Financial stability, owning property, an extensive family lineage, or achieving seemingly unachievable goals, are different ways that humans have defined success thus far. In our world today, it is possible for all genders to define (their) success in the ways stated above. However, success was not always viewed as achievable for all genders.
Success is generally defined as, “the favorable or prosperous termination of attempts or endeavors; the accomplishment of one’s goals…the attainment of wealth, position, honors, or the like,” according to Dictionary.com. So, if that is the general definition of success, what is the gender-specific definition?
“I believe that there are two sides to success; happiness and financial abundance,” said freshman Kelvin Perez. “I feel that it’s easier for men to be successful in a professional setting; whereas women aren’t taken seriously in today’s society and thus have to work harder,” concluded Perez.
The phrases, ‘be a man,’ and, ‘man up,’ are often used when telling an individual to act or be tougher. “In the early 1940s, American society expected its men to adhere to specific characteristics that defined masculinity. In addition to courage and bravery, men strove to develop traits such as aggression, competition, stoicism, toughness, and independence, in order to prove to others that they were truly masculine,” stated the nationalww2museum.org.
“It is no wonder then that after the Great Depression—the greatest threat to one’s sense of manhood at the time because it threatened men’s positions as providers—World War II provided American soldiers with the opportunity to develop and prove their manhood to themselves and others,” concluded the nationalww2museum.org.
Since the quotes above seem to be using the word ‘masculinity’ and ‘manhood’ as a way of measuring success, does this mean that success can only be obtained by those who are masculine or male? And where does that leave others, also yearning for success, but do not fit those characteristics?
From the early to mid 1900s, women in the workforce was not a commonly witnessed occurrence. Whereas today, it is expected that a woman will join the workforce and have an education. “In 1967, 49 percent of mothers were stay-at-home mothers. That proportion steadily dropped through the decades until 1999, when only 23 percent of moms stayed at home,” states bls.gov.
Since a woman’s role up until the mid 1900s was to be a homemaker, it’s clear to see why the ideology of success is primarily based around men and being the breadwinner. But success can be measured in a variety of ways, especially from the female perspective.
“Success can be defined in a variety of ways and I personally, do not measure my success entirely on professional accomplishments. I feel that it is important to have a clear definition of what success means to you and to never use anyone else’s ruler to measure your own success,” said Patricia Deer, who has a Masters of Science in Management and is currently the Bariatric Coordinator with Bayhealth.
“My profession, medicine, especially is constantly evolving and advancing; there is always room for growth. I like to think that my gender does not play a role in my success, I feel confident that my abilities have played a role in my success. However, being that I am a woman, there are professions that are more stereotypically designated for certain genders. Even in nursing, I sometimes feel that male nurses are more successful than the women nurses which almost seems backwards being that nursing is seen as a more feminine role. In this example, we can see how the Glass Escalator theory (which is the concept that men excel faster in female dominated fields than women do in those same fields) comes into play,” Deer concluded.
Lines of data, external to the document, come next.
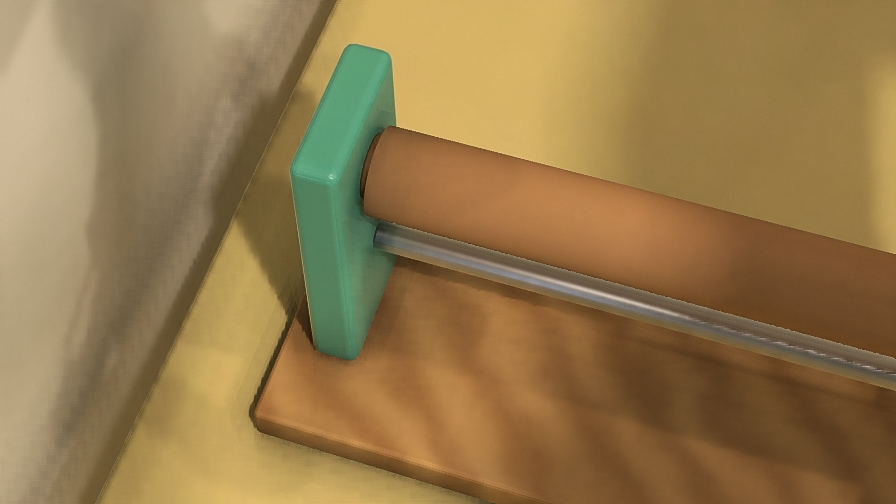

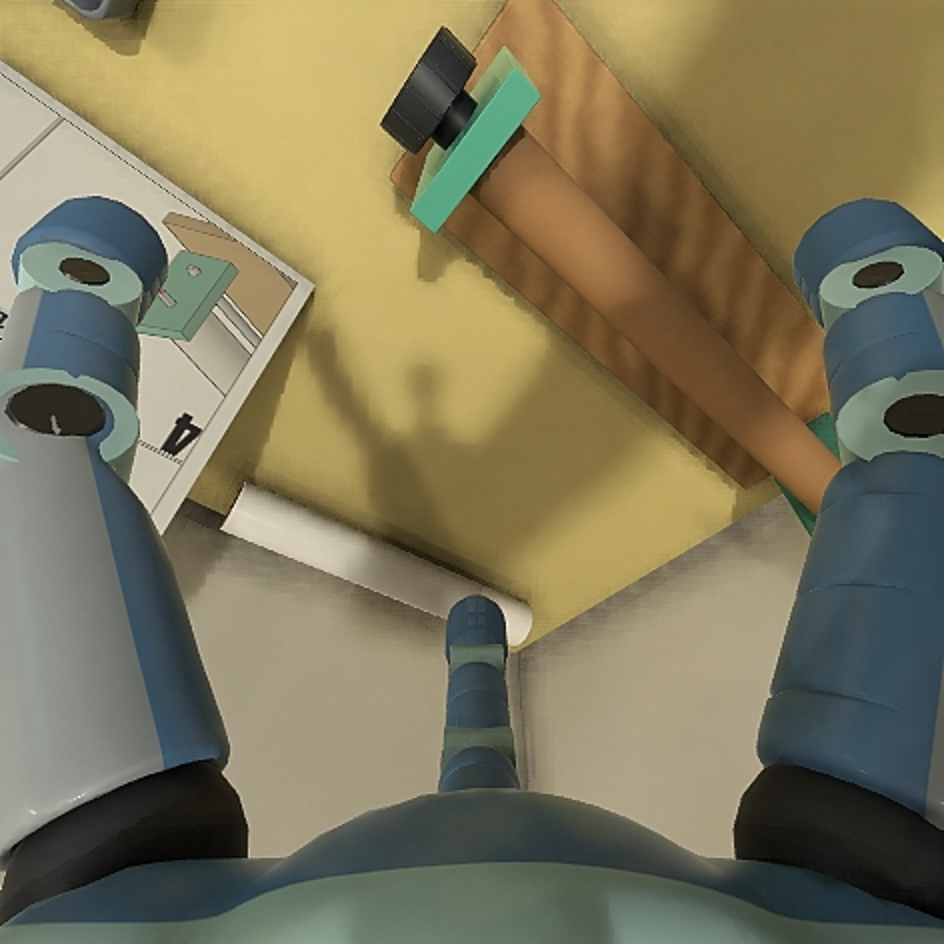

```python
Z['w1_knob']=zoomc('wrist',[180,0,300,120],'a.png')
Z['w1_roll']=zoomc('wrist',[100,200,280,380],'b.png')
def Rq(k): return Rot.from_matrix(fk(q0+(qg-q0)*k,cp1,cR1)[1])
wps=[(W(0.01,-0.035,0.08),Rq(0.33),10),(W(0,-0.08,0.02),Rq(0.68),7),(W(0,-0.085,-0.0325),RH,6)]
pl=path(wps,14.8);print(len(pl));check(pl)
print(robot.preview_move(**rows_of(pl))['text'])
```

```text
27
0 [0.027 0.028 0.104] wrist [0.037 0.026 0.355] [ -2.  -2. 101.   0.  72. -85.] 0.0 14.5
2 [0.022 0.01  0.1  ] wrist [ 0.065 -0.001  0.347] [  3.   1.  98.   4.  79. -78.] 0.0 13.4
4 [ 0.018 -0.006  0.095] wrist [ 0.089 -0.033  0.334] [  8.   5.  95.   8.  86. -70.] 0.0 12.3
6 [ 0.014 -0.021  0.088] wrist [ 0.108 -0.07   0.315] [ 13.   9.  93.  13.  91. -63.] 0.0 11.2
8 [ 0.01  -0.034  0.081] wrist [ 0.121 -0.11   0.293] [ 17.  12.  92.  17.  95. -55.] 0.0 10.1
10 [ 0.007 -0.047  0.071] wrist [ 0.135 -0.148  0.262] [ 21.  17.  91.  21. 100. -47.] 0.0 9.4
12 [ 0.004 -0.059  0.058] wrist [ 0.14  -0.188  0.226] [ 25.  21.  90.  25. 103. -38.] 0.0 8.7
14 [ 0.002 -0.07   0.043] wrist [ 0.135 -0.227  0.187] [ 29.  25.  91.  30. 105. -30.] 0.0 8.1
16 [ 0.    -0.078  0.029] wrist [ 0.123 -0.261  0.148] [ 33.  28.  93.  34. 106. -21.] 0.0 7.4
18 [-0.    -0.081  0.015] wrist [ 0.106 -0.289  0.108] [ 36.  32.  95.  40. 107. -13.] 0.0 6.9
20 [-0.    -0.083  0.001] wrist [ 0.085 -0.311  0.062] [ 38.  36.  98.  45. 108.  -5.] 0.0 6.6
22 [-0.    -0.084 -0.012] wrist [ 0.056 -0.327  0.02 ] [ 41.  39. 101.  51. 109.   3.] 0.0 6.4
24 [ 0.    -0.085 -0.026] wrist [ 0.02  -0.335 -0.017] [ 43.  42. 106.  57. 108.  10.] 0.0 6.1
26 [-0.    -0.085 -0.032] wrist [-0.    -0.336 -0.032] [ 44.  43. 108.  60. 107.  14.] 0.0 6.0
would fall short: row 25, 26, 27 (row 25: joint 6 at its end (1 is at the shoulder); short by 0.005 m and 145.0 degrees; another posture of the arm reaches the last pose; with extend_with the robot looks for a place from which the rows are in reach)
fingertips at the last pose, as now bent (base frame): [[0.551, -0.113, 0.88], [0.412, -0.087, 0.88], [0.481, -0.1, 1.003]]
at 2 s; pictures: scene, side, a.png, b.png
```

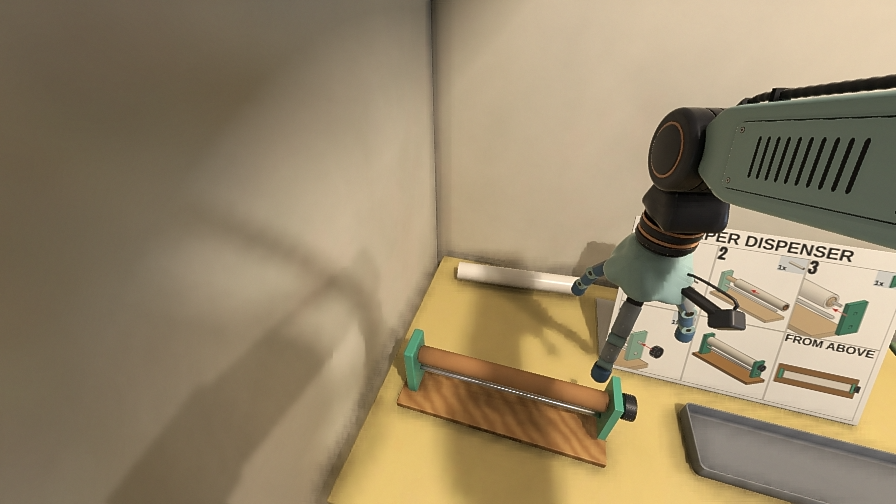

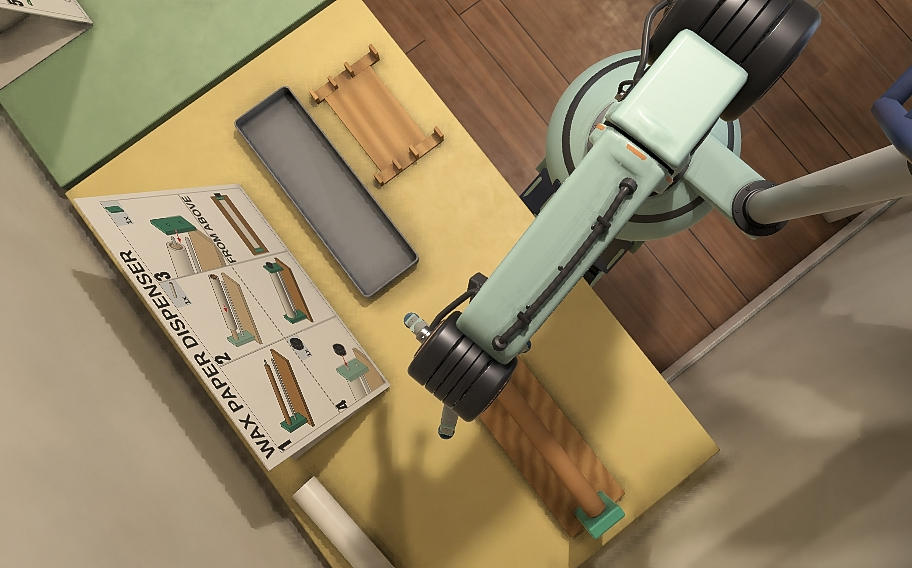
The role that gender plays within the realm of success is not too different now than it was in the 1930s. Despite advances in equality, specific gender roles are referenced everywhere and are still easily identifiable.
The attitudes of women in regard to gender limitations can be captured in the song Fetch the Bolt Cutters, by Fiona Apple:
“I grew up in the shoes they told me I could fill
Shoes that were not made for running up that hill
And I need to run up that hill
I need to run up that hill, I will, I will, I will, I will, I will.”